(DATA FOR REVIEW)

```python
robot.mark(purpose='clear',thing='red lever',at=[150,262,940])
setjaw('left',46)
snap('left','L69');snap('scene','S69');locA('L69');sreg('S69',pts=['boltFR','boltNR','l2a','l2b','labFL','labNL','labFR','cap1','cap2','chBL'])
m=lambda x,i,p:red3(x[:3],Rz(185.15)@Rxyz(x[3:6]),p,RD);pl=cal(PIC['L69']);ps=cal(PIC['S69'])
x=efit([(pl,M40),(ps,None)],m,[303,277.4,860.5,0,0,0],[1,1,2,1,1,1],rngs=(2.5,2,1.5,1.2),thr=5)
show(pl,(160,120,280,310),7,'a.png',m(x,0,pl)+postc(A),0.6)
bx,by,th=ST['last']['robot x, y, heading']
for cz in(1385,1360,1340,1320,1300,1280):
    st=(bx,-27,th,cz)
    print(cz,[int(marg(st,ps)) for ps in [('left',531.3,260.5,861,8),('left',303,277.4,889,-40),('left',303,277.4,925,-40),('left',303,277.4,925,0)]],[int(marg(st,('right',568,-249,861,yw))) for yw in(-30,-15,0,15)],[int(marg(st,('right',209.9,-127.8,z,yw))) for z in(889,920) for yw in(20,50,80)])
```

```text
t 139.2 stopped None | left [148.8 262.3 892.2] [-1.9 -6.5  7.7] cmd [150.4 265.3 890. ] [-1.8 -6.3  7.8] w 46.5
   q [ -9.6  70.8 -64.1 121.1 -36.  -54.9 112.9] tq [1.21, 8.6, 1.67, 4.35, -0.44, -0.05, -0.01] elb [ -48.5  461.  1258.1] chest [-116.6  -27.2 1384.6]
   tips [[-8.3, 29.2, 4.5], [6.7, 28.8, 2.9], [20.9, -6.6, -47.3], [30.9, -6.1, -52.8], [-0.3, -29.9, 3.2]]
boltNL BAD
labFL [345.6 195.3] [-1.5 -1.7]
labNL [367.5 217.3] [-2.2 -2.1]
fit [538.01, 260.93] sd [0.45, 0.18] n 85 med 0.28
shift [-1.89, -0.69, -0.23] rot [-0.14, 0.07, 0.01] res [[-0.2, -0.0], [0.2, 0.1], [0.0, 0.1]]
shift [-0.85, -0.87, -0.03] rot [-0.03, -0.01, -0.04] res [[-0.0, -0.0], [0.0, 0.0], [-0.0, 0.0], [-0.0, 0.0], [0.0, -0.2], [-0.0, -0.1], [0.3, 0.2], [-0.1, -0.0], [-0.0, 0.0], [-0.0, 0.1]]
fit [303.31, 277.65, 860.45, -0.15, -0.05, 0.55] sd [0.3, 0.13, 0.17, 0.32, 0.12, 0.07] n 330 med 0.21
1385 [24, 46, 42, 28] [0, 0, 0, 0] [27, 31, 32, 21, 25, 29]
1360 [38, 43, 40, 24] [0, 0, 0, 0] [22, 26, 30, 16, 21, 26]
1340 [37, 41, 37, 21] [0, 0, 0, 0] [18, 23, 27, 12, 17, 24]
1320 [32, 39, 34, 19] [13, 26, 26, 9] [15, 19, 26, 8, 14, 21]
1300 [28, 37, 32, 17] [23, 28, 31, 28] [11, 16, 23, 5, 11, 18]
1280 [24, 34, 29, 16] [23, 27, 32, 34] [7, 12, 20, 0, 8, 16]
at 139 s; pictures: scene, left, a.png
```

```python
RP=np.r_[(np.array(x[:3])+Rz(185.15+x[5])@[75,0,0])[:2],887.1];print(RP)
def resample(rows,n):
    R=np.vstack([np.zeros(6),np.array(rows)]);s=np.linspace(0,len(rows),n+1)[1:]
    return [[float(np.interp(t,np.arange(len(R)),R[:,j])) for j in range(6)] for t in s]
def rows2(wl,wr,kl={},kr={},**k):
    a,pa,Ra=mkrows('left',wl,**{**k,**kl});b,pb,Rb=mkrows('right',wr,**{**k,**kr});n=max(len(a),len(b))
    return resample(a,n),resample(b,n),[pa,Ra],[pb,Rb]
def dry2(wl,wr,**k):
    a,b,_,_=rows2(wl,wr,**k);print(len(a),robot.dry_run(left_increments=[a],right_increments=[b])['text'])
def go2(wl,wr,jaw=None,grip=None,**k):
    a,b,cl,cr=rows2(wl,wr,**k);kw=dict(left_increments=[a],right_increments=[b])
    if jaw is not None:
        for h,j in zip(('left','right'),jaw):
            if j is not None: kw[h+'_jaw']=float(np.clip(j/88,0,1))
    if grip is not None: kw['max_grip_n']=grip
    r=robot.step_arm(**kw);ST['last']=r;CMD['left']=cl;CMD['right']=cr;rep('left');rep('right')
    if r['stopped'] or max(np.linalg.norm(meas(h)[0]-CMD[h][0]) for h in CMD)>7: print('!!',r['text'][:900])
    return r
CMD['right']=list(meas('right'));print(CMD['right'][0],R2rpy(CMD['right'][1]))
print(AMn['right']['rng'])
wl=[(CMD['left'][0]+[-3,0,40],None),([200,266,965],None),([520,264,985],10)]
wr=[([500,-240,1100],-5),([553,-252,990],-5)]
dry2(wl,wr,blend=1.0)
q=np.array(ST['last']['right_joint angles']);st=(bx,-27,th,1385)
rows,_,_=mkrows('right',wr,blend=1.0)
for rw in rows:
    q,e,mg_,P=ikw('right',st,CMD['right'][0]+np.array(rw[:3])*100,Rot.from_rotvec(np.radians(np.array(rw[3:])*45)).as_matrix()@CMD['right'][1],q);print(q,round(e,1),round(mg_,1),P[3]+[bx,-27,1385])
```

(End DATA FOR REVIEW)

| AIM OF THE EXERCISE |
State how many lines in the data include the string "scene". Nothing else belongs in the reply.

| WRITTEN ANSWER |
2